Конечно, публика не баловала его вниманием. Главная книга философа — «Мир как воля и представление» — почти целиком пошла в макулатуру. Лекции в Берлинском университете, опрометчиво назначенные на один час с гегелевскими, остались без слушателей и потому продолжались всего один семестр. Да и сам философ долгое время был известен лишь как сын писательницы Иоганны Шопенгауэр. Тем не менее, был убеждён, что равных ему нет и не сомневался в посмертной славе. Но всё-таки подобное отношение его сильно раздражало. Хоть он и презирал современников, но к их мнению был очень чувствителен.

Очевидно, причину его многочисленных странностей следует искать в нём самом. Итальянский психиатр и криминалист Чезаре Ломброзо в своей работе «Гениальность и помешательство» нашёл место и для Шопенгауэра: «Он всегда жил в нижнем этаже, чтобы удобнее было спастись в случае пожара, боялся получать письма, брать в руки бритву, никогда не пил из чужого стакана, опасаясь заразиться…» Плюс постоянное самовозвеличение. Таким образом, кроме мании преследования психиатр усмотрел ещё и манию величия, что, впрочем, его нисколько не удивило: ведь ещё Сенека говорил, что нет великого ума без примеси безумия.

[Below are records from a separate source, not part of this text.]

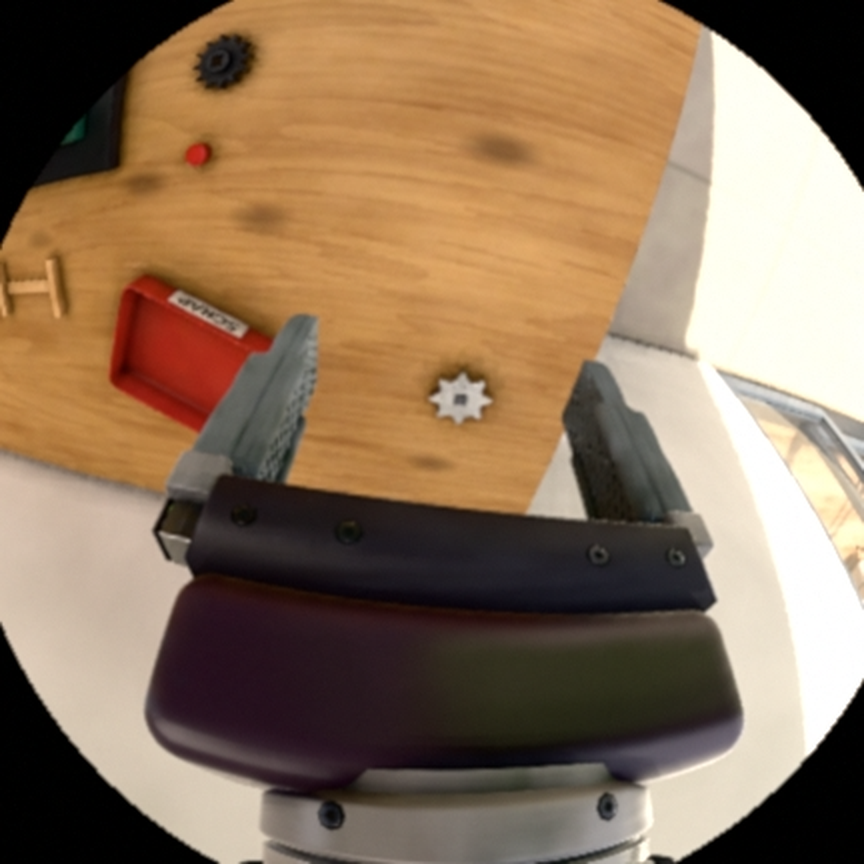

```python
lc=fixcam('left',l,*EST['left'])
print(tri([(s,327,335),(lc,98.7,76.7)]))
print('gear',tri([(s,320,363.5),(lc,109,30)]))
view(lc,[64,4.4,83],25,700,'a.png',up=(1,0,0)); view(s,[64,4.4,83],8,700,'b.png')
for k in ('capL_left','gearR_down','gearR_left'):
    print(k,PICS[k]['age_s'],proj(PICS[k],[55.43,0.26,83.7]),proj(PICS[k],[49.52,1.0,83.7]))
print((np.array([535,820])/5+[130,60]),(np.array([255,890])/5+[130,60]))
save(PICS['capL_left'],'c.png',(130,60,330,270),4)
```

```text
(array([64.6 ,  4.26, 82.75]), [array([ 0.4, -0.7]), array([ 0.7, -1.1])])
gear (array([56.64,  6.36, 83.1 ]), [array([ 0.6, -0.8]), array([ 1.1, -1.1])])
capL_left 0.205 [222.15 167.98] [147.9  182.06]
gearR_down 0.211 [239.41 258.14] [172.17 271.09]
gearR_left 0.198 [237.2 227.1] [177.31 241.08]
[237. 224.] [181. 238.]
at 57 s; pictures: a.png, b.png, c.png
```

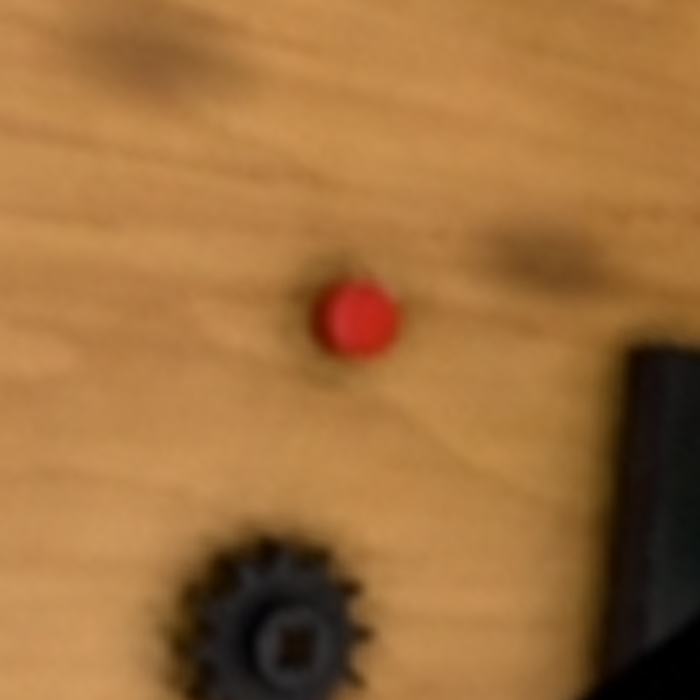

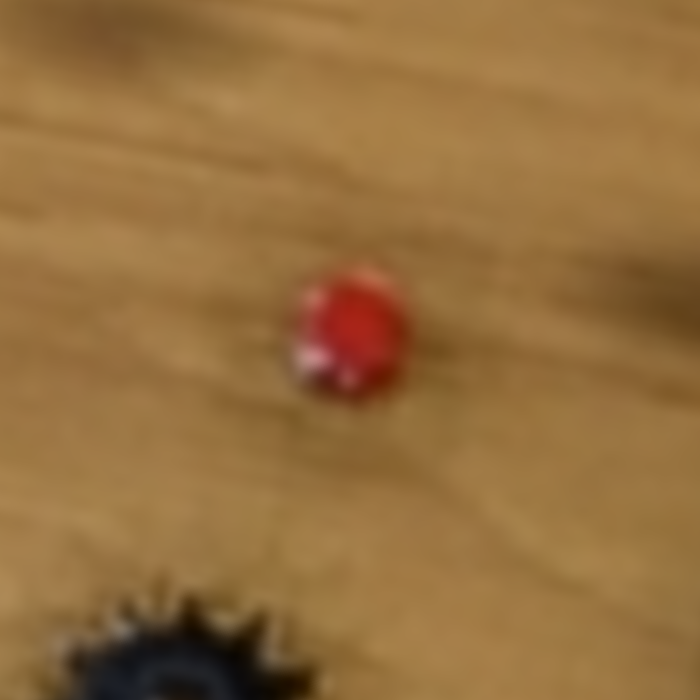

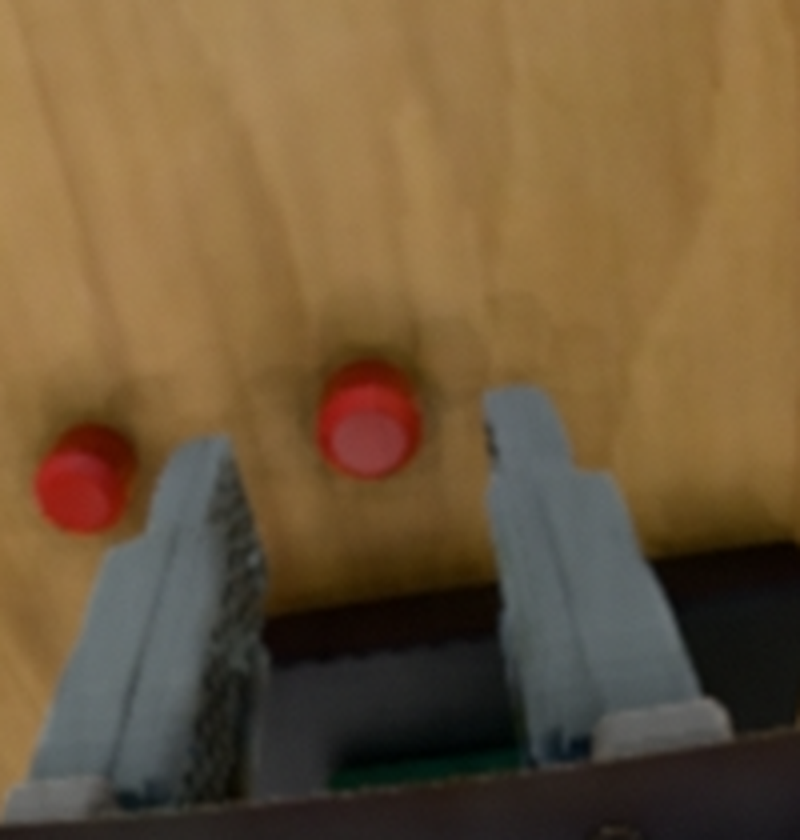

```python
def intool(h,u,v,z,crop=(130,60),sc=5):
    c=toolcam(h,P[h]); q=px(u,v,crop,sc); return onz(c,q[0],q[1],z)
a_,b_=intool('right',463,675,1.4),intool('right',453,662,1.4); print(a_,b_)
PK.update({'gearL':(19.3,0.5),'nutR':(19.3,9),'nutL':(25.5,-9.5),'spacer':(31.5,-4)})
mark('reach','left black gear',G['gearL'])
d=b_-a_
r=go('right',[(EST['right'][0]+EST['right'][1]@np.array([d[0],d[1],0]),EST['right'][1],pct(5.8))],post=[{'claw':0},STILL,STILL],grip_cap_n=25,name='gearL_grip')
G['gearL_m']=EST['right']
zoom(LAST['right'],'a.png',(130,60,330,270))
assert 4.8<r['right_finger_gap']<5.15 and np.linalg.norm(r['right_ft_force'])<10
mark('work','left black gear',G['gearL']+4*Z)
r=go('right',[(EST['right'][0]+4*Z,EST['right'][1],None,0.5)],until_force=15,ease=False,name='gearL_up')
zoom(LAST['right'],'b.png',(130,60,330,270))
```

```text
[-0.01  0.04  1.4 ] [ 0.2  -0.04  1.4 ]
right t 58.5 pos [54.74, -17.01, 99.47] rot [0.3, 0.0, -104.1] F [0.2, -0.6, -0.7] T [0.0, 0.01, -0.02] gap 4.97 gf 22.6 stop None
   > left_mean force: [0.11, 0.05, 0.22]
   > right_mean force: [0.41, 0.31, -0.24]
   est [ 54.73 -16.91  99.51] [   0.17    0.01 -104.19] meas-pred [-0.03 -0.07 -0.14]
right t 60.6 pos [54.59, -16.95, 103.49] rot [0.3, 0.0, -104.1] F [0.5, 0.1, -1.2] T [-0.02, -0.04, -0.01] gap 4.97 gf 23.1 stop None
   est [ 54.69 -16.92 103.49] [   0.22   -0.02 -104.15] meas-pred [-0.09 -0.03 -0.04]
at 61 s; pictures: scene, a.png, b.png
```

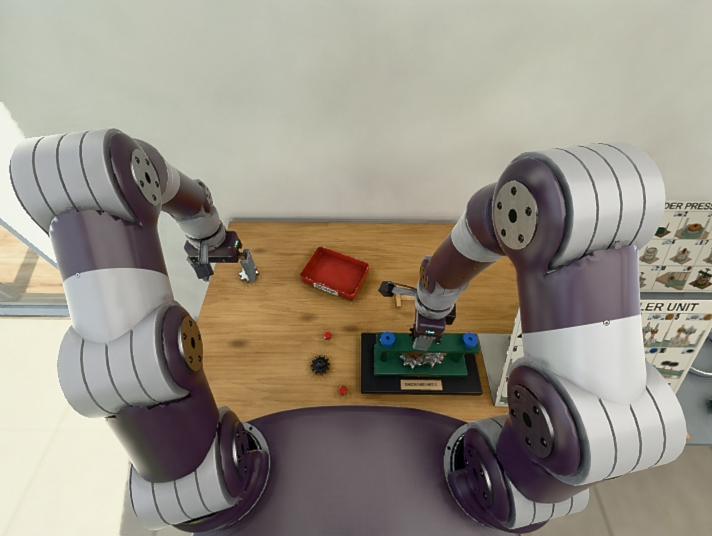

На это счёт известны и более категоричные мнения: чем больше человек незауряден, тем больше и ненормален. Кстати, настораживает и наследственность философа. Отец его покончил с собой в приступе ипохондрии, то есть болезненной мнительности.

Значит ли это, что философ был неискренен в творчестве? Нет. Гарантию верности своих слов он видел в том, что ему не приходилось ничего выдумывать: «Мои философские положения возникли во мне безо всякого моего содействия, — писал он. — Я просто в качестве зрителя и очевидца записал то, что в подобные моменты представлялось мне пониманием, чуждым всякого участия воли, и затем воспользовался записанным для моих творений». К сожалению, недостаток той же воли не позволил ему дотянуться до собственных идеалов, изложенных, кстати сказать, с редкой для философов ясностью и красотой.

Философия мировой скорби

Несмотря на внешне благополучное детство, философ был склонен видеть мир в мрачном свете. «Уже в семнадцатилетнем возрасте <…> я был настолько проникнут горестью жизни, как Будда в своей молодости, когда он узрел болезнь, старость, страдания и смерть», — вспоминал он. Его мир наполнен скорбью и страданием, это «госпиталь неизлечимых», а оптимизм — нелепая насмешка над человеческой судьбой.